O'Connor led a joint Anglo-French force against the Marabouts again in 1855, having been personally wounded in an earlier battle, with shots through the left shoulder and right arm. In August 1855, he was able to storm Sabbajee again, raising the town and preventing the growth of Marabout forces in that area of Kombo. He was awarded Companion of the Order of the Bath for his role in this conflict. He was promoted to Regimental Lieutenant-Colonel on 21 September 1855.

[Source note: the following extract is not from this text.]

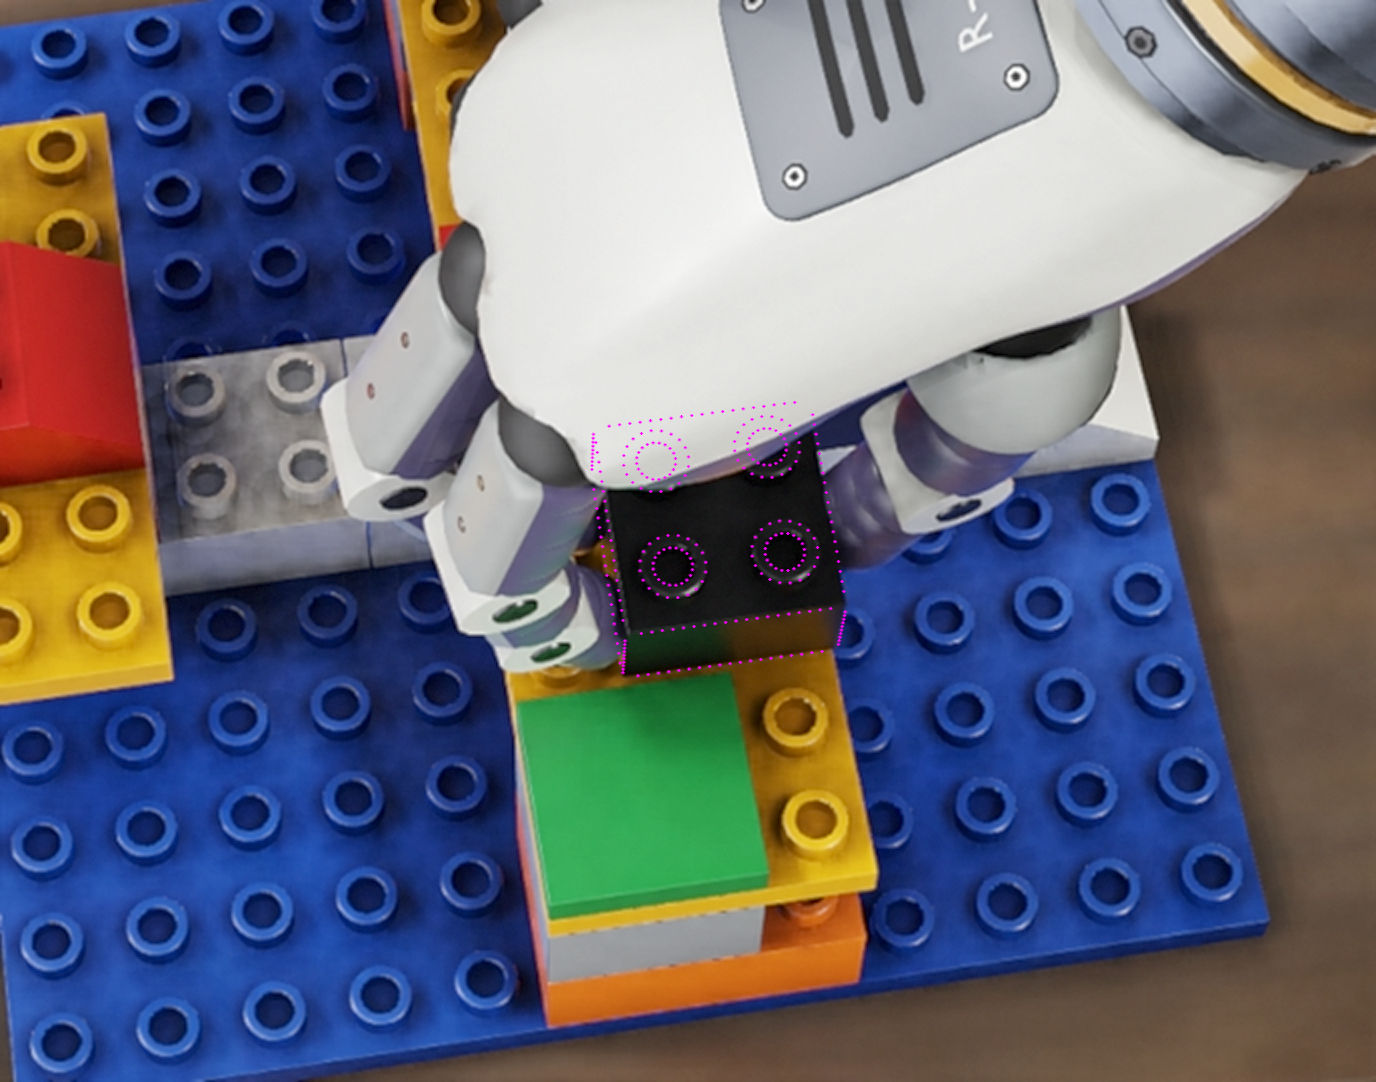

O'Connor led British troops against Morant Bay rebellion in Jamaica in 1865, when several Europeans were murdered by rebellious Jamaicans. Up to 439 black peasants were killed in the reprisals led by O'Connor, some 600 flogged and about 1000 houses burned down. O'Connor was rewarded for his response to the rebellion by the Jamaica colonial government. On 24 April 1866, he was promoted to Major-General, and in January 1867 was President of the Legislative Council of Jamaica and a senior member of its Privy Council. He administered the government in this period during a brief absence of John Peter Grant. By 1870, he had become President of the Privy Council, and remained as an official member of the Legislative Council.

Although the connection is unclear, a vault on the north-west slopes of the Glasgow Necropolis memorialises O'Connor and contains some of his children.

==Personal life==
O'Connor was married in 1856. He died of dropsy and atrophy in Dresden, Saxony, on 24 March 1873.